Bowers Riley D, Cooper April A, Wente Catherine L, Wilson Dustin T, Johnson Steven W, Drew Richard H
Department of Pharmacy Practice, College of Pharmacy & Health Sciences, Campbell University. Buies Creek, NC; & Cape Fear Valley Medical Center. Fayetteville, NC (United States).
Department of Pharmacy Practice, College of Pharmacy & Health Sciences, Campbell University. Buies Creek, NC; & Duke Regional Hospital. Durham, NC (United States).
Pharm Pract (Granada). 2018 Jul-Sep;16(3):1204. doi: 10.18549/PharmPract.2018.03.1204. Epub 2018 Aug 13.
There remains variability in both practice and evidence related to optimal initial empiric dosing strategies for vancomycin.

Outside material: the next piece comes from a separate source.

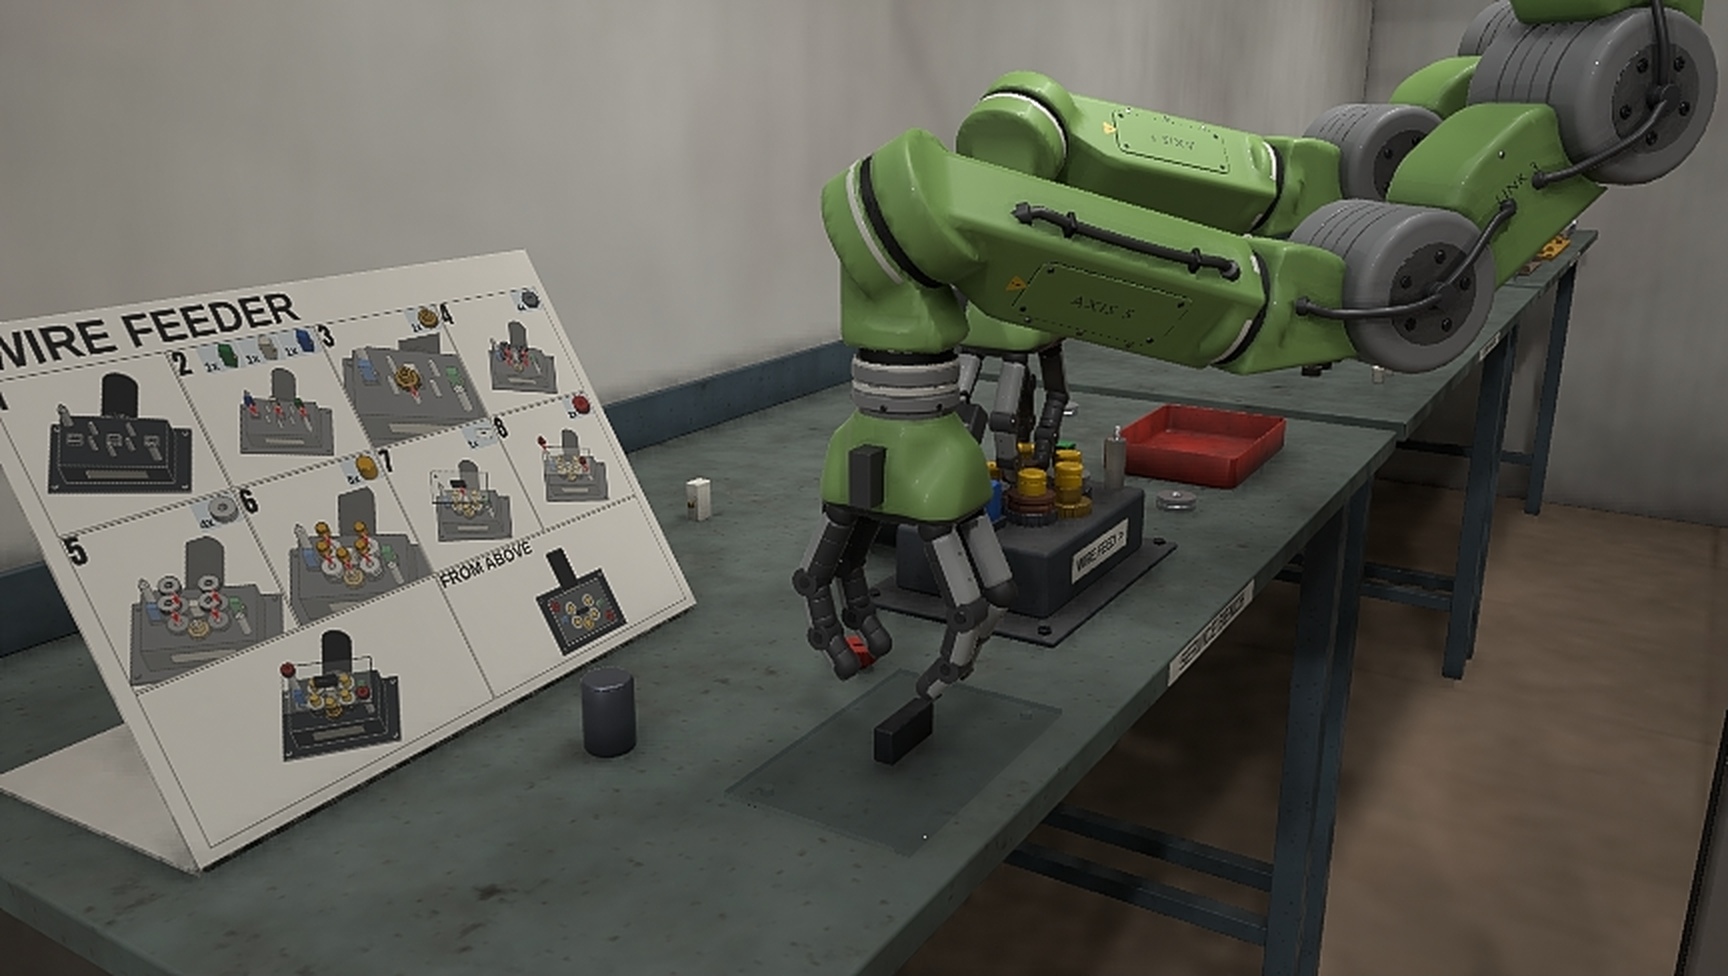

Our primary objective was to describe the percentage of obese patients receiving vancomycin doses consistent with nomogram recommendations achieving targeted initial steady-state serum vancomycin concentrations. Secondary objectives were to describe the primary endpoint in subgroups based on patient weight and estimated creatinine clearance, to describe the rate of supratherapeutic vancomycin accumulation following an initial therapeutic trough concentration, and to describe the rate of vancomycin-related adverse events.
This single-center, IRB-approved, retrospective cohort included adult patients ≥ 100 kilograms total body weight with a body mass index (BMI) >30 kilograms/m2 who received a stable nomogram-based vancomycin regimen and had at least one steady-state vancomycin trough concentration. Data collected included vancomycin regimens and concentrations, vancomycin indication, serum creatinine, and vancomycin-related adverse events. Patients were divided into two cohorts by goal trough concentration: 10-15 mcg/mL and 15-20 mcg/mL.
Of 325 patients screened, 85 were included. Goal steady-state concentrations were reached in 42/85 (49.4%) of total patients.
Achievement of initial steady-state vancomycin serum concentrations in the present study (approximately 50%) was consistent with the use of published vancomycin dosing nomograms.
关于万古霉素最佳初始经验性给药策略,实践和证据仍存在差异。
我们的主要目标是描述接受符合列线图建议剂量万古霉素的肥胖患者中,达到目标初始稳态血清万古霉素浓度的百分比。次要目标是根据患者体重和估计的肌酐清除率描述亚组中的主要终点,描述初始治疗谷浓度后万古霉素超治疗浓度积累的发生率,以及描述万古霉素相关不良事件的发生率。
这项经机构审查委员会批准的单中心回顾性队列研究纳入了体重指数(BMI)>30千克/平方米、总体重≥100千克的成年患者,这些患者接受了基于稳定列线图的万古霉素治疗方案,且至少有一次稳态万古霉素谷浓度。收集的数据包括万古霉素治疗方案和浓度、万古霉素适应证、血清肌酐以及万古霉素相关不良事件。根据目标谷浓度将患者分为两个队列:10 - 15微克/毫升和15 - 20微克/毫升。
在325名筛查患者中,85名被纳入。42/85(49.4%)的患者达到了目标稳态浓度。
本研究中初始稳态万古霉素血清浓度的达成率(约50%)与已发表的万古霉素给药列线图的使用情况一致。